Hugo bedankt Lief Pesseke voor het uitstekende maal en
loopt de zitkamer in. Hij kiest uit zijn platencollectie het lange orkestlied Der Abschied van Mahler. Een Duitse mezzo-sopraan zingt:
Ich sehne mich, o Freund, an deiner Seite
Die Schönheit dieses Abends zu geniessen.
Hugo bladert in een Botticelli-monografie,
totdat hij de afbeeldingen vindt van de diverse wrede en verleidelijke Maria's,
waar Sandro Fili-pepi zijn
kunstenaarschap in heeft uitgedrukt. De stoffige en fletse tempera's vormen het
beeld, het ideaalbeeld waarmee Hugo Iris in de herinnering gevangen wil houden.
Want zelfs al zou Lief Pesseke weten, dat het een dode
Iris is, van wie Hugo afscheid genomen heeft, dan nog zou ze maar een gedeelte
van het verhaal kennen.
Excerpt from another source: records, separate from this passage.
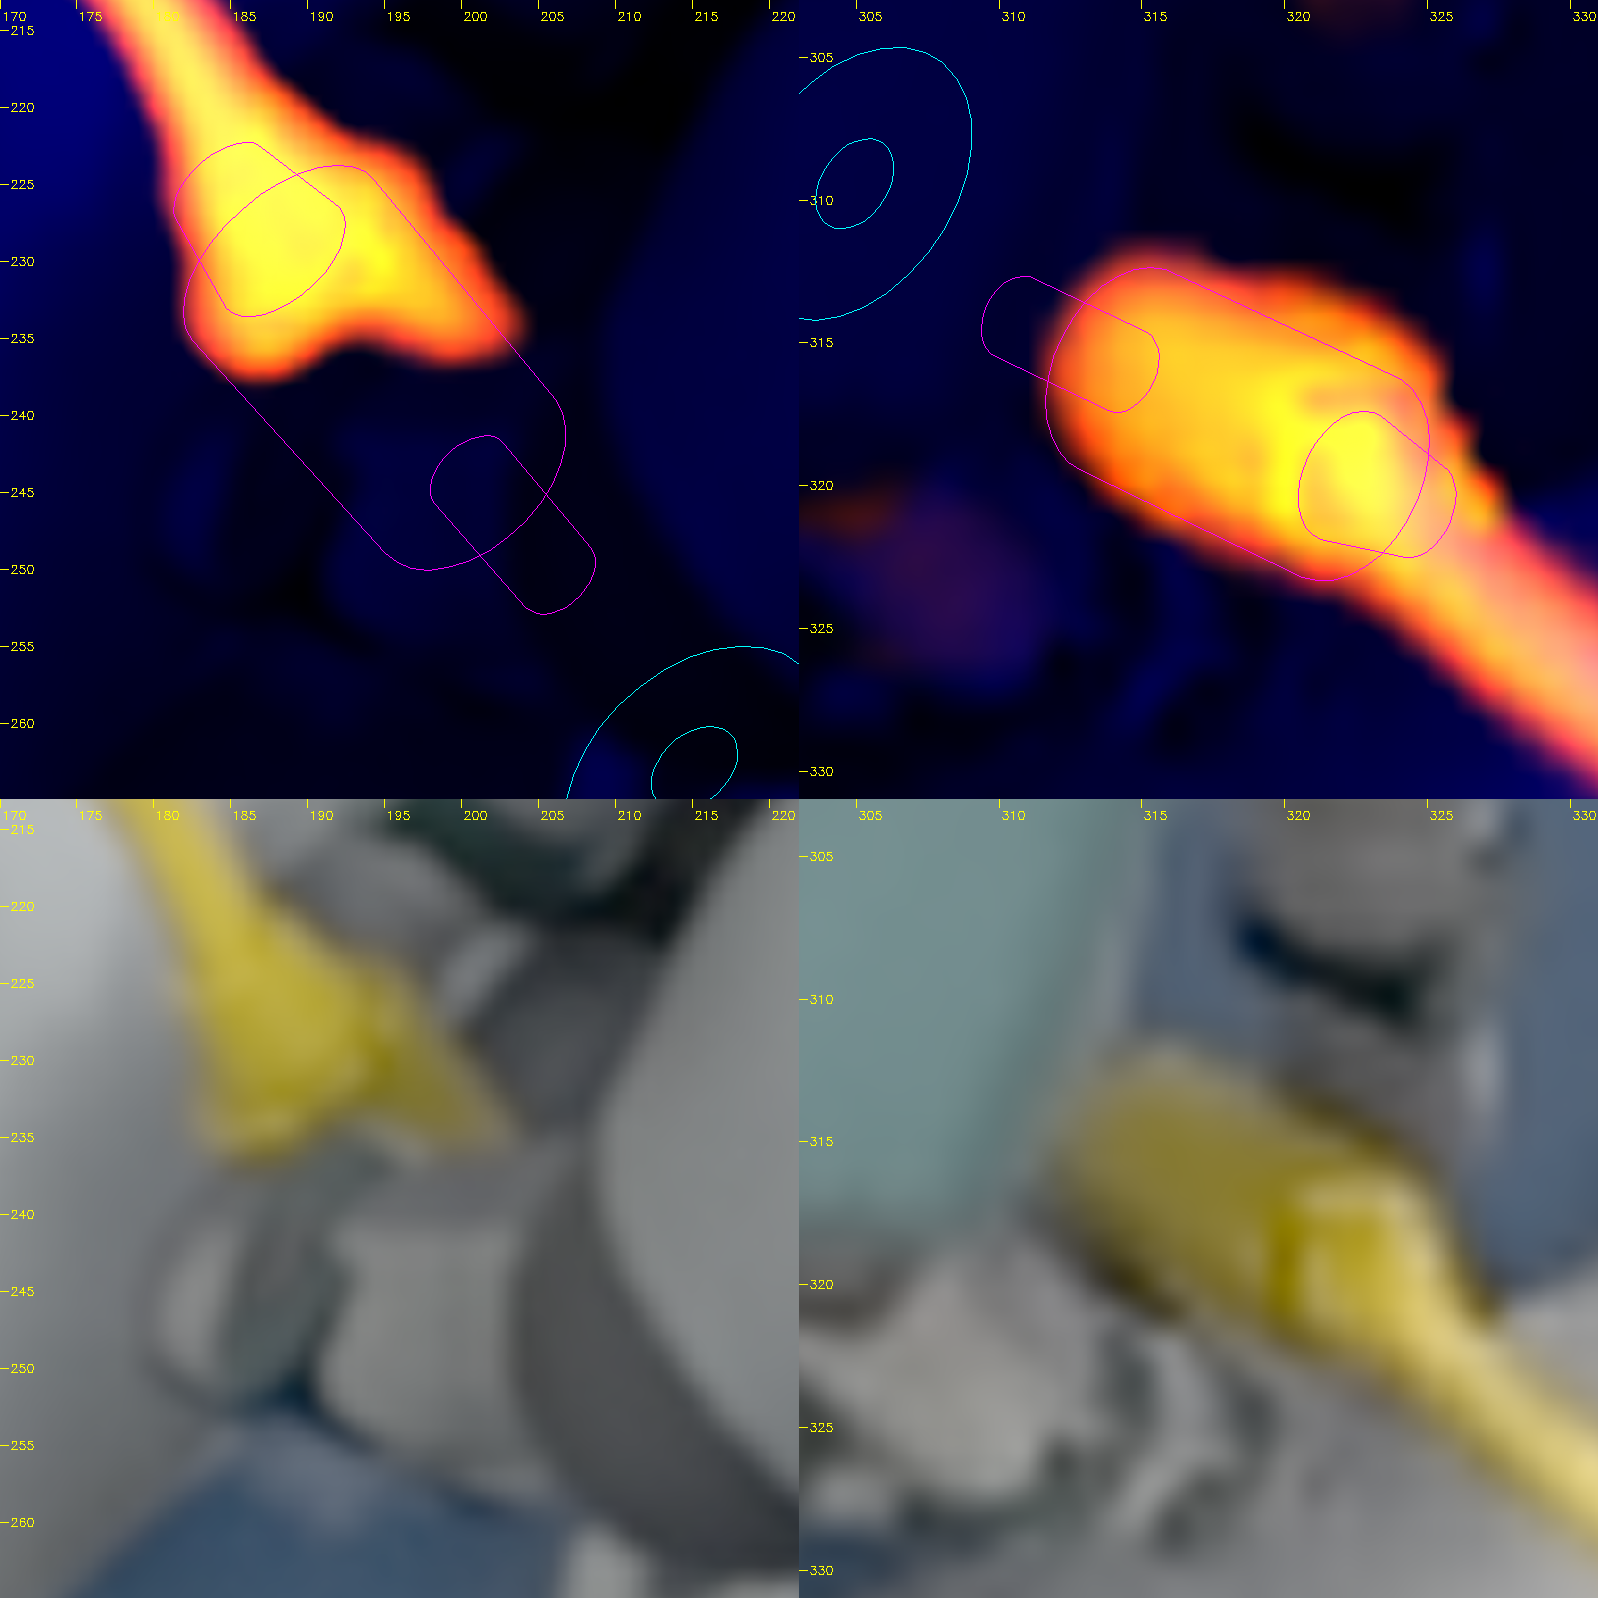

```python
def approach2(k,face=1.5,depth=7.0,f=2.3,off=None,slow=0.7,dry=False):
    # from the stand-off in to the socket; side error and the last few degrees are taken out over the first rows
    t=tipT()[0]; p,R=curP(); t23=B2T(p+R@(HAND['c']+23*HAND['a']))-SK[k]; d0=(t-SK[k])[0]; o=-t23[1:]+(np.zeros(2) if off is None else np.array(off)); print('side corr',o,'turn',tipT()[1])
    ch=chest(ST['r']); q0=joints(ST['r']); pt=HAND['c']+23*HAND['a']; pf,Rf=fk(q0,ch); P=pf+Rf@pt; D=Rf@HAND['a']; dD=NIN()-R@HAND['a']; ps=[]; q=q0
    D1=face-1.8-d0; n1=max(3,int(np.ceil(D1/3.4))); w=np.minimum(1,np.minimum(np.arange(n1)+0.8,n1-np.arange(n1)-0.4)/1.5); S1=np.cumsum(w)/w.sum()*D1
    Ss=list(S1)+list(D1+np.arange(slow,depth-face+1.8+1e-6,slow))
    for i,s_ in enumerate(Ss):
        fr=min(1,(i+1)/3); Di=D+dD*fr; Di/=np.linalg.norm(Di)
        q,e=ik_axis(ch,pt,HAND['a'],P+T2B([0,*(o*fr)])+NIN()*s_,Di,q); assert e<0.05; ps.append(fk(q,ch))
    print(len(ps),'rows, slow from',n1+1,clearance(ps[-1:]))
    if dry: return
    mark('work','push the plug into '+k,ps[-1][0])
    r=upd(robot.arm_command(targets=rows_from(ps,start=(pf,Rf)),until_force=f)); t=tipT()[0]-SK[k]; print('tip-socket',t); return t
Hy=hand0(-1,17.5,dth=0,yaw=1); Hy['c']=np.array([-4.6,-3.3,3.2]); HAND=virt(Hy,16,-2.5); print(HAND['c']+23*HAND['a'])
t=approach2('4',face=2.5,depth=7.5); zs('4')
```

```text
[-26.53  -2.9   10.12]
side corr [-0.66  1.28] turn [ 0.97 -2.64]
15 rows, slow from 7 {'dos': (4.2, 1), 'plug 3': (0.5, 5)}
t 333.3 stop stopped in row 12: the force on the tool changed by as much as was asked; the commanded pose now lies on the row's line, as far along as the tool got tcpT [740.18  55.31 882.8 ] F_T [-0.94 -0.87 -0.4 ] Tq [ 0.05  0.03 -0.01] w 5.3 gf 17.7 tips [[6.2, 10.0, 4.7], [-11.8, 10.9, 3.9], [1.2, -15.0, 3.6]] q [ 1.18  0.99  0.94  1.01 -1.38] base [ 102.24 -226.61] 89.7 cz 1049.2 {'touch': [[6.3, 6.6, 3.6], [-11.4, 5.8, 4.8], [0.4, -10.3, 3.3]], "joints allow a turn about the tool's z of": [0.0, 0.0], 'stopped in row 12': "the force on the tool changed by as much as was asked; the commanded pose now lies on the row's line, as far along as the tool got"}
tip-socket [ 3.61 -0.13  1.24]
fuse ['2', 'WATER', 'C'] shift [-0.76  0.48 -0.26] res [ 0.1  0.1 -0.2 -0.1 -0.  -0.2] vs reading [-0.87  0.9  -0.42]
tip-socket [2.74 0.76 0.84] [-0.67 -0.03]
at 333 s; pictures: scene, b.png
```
Dan zou ze nog niet weten dat Hugo zijn dode Iris zelf
heeft samengesteld uit wat hem lief is: de tientallen schone en intrigerende
vrouwen die hij ontmoet heeft in musea in Florence, Parijs, Venetië, Brugge,
Londen en Amsterdam.
En als Lief Pesseke dit al zou weten, dan zou ze het
niet begrijpen. Hoe het gewone leven Hugo zodanig verveelt, dat hij zich liever
een prachtige crisis bedenkt, waar hij volledig in op kan gaan. Deze prachtige
wanhoop, langzaam echt geworden, is hem oneindig liever dan de grauwe
gelijkmatigheid van het gewone leven. Dit is beter dan niets.
Dat hij aldus figureert in een zinsbegoocheling beseft
hij en dat maakt het allemaal alleen maar aantrekkelijker voor hem: te weten
dat voor hem het leven werkelijk schijn is geworden, en dat hijzelf de grote
schepper is van deze hem omringende illusie, dat is wel de grootste triomf van
de stervende avond.
En zijn wanhoop kleurt zich mooi rood, en zijn tranen
zijn tranen van goud en zijn toegeklemde kaken ontspannen zich tot er een
zachte glimlach over zijn gezicht kruipt.
Terwijl de tonen van Mahlers
Abschied wegsterven, loopt Hugo terug
naar de eetkamer, en haalt het schilderij Iris
weer van de muur. Het stuk krijgt zijn vertrouwde plaats terug, aan de
slaapkamermuur. Hugo knikt instemmend als hij het werkstuk inspecteert. Dan
opent hij een tube oker en verwijdert de valse signatuur: n. Botticelli. Met een dunne penseel zwarte verf schrijft hij
ervoor in de plaats: Hugo van Vianen inv.
& fecit. Eronder, vrijwel onleesbaar: Ars Naturae Magistra.